The final type of periodontitis is periodontal disease that arises because of an underlying systemic condition like diabetes, autoimmune conditions, and heart disease. These conditions not only make people more susceptible to gum disease, but often allow the condition to spread more quickly, hit harder, and make it more difficult to recover from it.
Because of this, even a small amount of plaque around the gums can quickly lead to gum disease, so people with these conditions should be even more careful about being on top of prevention.
Prevention
Gum disease is a serious condition that can lead to lasting damage to your gums, teeth, and the underlying bone, but the good news is that it’s often easy to prevent! Keeping up with a regular, thorough oral hygiene routine at home is the best thing you can do to prevent it. This routine should include brushing your teeth for two minutes twice a day, flossing at least once a day, and using mouthwash daily.
Flossing is particularly important for preventing periodontal disease because only floss can clean plaque from between your teeth and around your gum line! Plaque forms quickly and can harden into tartar in as little as 48 hours, so it’s important not to skip any part of your routine.
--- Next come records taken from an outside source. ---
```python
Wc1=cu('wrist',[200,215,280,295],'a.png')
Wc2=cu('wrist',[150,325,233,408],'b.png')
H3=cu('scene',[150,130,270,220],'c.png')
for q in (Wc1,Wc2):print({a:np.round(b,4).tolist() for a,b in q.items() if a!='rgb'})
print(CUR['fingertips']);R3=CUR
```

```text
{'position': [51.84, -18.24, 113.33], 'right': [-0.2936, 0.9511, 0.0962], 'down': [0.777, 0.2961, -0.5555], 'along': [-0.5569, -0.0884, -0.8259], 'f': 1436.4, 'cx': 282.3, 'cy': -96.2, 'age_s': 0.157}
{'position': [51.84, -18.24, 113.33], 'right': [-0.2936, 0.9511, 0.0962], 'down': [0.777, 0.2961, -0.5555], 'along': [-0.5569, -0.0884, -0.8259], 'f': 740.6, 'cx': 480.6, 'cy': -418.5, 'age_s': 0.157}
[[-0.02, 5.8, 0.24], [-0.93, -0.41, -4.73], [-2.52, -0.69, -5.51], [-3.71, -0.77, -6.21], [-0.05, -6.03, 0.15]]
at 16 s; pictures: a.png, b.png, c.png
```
It’s also vital to schedule a dental appointment for a professional dental cleaning with Dr. Staley every six months. This visit is important for prevention and early diagnosis. Over time, it’s normal for some tartar to build up on your teeth even with a good oral hygiene routine.
Since tartar is bonded to the surface of your tooth, you can’t remove it during your oral hygiene routine. It needs to be cleaned off your teeth using specialized dental tools, which is where your dental appointment comes in. Professional dental cleanings remove plaque and tartar, helping to prevent cavities and gum disease.
These appointments also allow your dentist to get a good look at your teeth, so they can spot the signs of oral health issues like gum disease early — hopefully before they reach the severe stage of periodontitis and require more major treatments. It’s also the perfect chance to ask Dr. Staley questions about prevention, which is particularly helpful if you know you have one or more risk factors that make it more likely for you to develop gum disease.
Knowing your risk factors can make all the difference in helping you to prepare better and keep your gums healthy in the long term! Additionally, since early diagnosis is so important for gum disease, you should always schedule an appointment with Dr. Staley if you suspect that you may have it.
Despite the different types of gum disease out there, preventing this condition often isn’t hard — especially with the help of your dentist. Even if you have risk factors that are beyond your control that could cause gum disease, keeping a great oral hygiene routine and working closely with your dentist can help keep your gums healthy.